Rapid industrial development leading to the emergency of stock exchanges, large volume of
international trade leading to the system of bills of exchange, political stability, favourable
conditions for foreign investment, price stabilization etc. are the other factors that facilitate the
development of money market in the country.
London Money Market is a highly developed money market because it satisfies all
requirements of a developed money market.
If any one or more of these factors are absent, then the money market is called an
underdeveloped one.
IMPORTANCE OF MONEY MARKET
A developed money market plays an important role in the financial system of a country
by supplying short-term funds adequately and quickly to trade and industry. The money market
is an integral part of a country’s economy. Therefore, a developed money market is highly
indispensable for the rapid development of the economy. A developed money market helps the
smooth functioning of the financial system in any economy in the following ways.

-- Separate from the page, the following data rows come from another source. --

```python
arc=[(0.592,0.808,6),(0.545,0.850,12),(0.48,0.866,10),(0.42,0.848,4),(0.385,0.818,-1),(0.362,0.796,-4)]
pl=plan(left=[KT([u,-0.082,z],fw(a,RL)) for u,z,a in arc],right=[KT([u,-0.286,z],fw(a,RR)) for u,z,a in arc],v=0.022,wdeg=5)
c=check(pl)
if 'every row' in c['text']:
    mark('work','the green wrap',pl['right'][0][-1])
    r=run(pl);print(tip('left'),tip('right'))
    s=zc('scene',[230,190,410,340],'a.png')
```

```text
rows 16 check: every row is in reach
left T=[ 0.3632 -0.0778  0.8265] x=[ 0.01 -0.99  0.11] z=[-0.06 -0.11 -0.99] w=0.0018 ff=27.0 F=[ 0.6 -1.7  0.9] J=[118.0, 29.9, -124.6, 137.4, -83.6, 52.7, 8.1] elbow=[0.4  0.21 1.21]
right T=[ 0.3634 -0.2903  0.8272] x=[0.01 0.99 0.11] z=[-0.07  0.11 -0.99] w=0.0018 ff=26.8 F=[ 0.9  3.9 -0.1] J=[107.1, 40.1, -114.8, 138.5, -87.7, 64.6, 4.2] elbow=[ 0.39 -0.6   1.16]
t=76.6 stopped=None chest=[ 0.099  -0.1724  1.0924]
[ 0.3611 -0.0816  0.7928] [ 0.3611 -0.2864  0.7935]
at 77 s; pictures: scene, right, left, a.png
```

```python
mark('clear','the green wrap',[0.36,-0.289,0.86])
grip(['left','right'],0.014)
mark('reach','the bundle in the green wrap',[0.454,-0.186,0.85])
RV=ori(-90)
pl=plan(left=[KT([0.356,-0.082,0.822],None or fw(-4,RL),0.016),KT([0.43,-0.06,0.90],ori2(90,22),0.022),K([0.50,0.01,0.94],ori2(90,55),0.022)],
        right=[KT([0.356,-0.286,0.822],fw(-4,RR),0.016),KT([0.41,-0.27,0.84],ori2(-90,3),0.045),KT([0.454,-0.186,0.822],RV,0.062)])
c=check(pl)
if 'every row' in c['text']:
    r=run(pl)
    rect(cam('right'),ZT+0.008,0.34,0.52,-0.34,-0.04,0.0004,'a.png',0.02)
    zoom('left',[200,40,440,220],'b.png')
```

(i) Development of Trade and Industry
Money market is an important source of financing trade and industry. The money
market, through discounting operations and commercial papers, finances the short-term working
capital requirements of trade and industry and facilitates the development of industry and trade
both – national and international.
(ii) Development of Capital Market
The short-term rates of interest and the conditions that prevail in the money market
influence the long-term interest as well as the resource mobilization in capital market. Hence,
the development of capital market depends upon the existence of developed money market.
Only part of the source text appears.